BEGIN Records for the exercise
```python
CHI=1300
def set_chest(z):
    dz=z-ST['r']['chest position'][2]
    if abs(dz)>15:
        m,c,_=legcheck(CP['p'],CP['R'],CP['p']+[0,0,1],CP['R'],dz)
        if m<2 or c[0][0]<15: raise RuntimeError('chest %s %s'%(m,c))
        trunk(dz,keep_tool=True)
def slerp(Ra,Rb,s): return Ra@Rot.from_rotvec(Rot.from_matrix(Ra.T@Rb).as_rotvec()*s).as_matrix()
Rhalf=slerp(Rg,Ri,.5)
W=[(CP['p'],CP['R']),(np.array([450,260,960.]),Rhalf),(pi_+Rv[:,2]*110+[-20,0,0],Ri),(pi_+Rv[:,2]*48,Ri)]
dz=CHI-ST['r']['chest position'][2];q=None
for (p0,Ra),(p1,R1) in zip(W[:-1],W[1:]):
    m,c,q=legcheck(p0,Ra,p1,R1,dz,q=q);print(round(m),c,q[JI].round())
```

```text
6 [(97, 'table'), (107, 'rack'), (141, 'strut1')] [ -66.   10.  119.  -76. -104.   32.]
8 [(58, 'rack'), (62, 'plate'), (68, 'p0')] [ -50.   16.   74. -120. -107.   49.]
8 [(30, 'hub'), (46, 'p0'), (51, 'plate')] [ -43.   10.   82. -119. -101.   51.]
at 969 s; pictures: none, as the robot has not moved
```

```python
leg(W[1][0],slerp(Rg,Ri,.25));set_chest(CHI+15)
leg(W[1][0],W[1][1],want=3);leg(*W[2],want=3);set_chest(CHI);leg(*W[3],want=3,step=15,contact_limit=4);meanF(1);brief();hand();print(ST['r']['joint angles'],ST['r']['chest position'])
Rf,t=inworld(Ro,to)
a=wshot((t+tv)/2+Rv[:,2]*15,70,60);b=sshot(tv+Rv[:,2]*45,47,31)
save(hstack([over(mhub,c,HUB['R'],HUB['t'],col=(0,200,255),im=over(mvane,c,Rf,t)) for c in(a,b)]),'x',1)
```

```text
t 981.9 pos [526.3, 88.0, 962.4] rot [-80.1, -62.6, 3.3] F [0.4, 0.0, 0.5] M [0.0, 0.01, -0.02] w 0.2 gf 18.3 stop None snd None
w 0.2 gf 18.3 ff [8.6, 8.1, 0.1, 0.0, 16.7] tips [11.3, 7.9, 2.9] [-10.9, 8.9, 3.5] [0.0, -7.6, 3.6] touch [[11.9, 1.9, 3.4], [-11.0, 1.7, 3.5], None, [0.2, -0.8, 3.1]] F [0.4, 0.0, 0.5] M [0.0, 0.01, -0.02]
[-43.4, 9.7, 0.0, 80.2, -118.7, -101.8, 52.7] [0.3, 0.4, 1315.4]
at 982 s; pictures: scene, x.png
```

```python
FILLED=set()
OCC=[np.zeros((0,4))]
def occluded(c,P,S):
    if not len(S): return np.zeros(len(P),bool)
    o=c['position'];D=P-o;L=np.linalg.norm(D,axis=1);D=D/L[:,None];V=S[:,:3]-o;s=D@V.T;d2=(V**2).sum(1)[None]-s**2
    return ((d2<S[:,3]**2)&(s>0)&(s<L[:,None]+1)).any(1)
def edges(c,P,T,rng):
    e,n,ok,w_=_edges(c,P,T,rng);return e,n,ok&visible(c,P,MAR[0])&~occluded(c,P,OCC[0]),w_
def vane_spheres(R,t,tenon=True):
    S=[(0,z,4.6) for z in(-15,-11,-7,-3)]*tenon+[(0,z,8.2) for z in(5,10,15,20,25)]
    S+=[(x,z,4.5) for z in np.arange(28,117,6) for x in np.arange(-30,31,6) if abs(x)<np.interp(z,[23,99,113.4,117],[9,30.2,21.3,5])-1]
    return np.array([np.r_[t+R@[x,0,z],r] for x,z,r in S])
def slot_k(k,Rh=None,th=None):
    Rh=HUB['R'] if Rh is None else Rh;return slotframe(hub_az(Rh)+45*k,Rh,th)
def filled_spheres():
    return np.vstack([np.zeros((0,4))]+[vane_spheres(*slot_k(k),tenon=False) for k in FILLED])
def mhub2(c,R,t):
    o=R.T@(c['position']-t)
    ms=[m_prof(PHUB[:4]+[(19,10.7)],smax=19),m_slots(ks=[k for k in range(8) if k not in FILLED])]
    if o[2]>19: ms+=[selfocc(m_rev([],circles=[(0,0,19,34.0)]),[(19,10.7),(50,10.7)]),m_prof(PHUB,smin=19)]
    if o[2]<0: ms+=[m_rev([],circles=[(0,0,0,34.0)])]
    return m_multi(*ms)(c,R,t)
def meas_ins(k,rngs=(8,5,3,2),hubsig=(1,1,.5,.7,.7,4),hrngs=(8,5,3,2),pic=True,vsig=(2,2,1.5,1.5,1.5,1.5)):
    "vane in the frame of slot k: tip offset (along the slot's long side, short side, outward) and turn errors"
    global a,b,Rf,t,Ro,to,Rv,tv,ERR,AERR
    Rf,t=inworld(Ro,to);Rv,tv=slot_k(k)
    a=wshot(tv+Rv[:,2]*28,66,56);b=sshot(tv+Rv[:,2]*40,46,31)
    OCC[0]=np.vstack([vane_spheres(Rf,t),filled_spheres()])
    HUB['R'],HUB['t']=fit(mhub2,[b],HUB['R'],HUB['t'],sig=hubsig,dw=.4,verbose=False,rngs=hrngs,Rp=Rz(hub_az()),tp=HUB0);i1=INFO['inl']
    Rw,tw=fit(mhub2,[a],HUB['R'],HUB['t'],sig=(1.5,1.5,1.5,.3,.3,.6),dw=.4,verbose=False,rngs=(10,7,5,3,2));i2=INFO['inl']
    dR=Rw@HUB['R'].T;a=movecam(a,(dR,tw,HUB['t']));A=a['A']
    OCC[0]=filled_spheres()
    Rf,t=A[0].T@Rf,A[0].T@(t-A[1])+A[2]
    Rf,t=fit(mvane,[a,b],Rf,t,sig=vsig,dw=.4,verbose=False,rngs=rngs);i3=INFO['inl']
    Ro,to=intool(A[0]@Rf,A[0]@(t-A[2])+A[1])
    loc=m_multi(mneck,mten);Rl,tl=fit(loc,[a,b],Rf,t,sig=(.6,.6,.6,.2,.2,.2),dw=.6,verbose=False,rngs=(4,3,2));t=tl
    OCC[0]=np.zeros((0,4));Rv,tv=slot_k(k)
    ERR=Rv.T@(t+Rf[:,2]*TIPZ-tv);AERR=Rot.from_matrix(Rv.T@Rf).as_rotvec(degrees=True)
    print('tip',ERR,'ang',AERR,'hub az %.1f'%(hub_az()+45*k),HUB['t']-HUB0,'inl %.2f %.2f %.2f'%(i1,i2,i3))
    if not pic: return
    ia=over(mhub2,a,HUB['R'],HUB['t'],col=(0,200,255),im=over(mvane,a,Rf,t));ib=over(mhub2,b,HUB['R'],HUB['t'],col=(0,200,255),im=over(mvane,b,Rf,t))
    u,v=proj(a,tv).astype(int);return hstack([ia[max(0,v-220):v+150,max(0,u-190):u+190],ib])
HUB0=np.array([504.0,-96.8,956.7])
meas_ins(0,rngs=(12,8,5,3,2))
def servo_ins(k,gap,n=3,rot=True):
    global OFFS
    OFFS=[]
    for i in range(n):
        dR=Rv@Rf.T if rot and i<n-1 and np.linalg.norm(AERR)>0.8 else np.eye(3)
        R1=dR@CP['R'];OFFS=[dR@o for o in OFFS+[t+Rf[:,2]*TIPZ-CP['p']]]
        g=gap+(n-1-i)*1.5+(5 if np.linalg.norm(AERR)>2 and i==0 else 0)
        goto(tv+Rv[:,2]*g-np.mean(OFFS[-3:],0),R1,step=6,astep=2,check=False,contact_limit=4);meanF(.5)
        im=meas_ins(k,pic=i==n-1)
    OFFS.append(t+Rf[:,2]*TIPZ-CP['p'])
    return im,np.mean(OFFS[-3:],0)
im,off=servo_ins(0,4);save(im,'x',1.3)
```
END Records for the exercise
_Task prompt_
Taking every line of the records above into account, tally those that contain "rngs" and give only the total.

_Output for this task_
6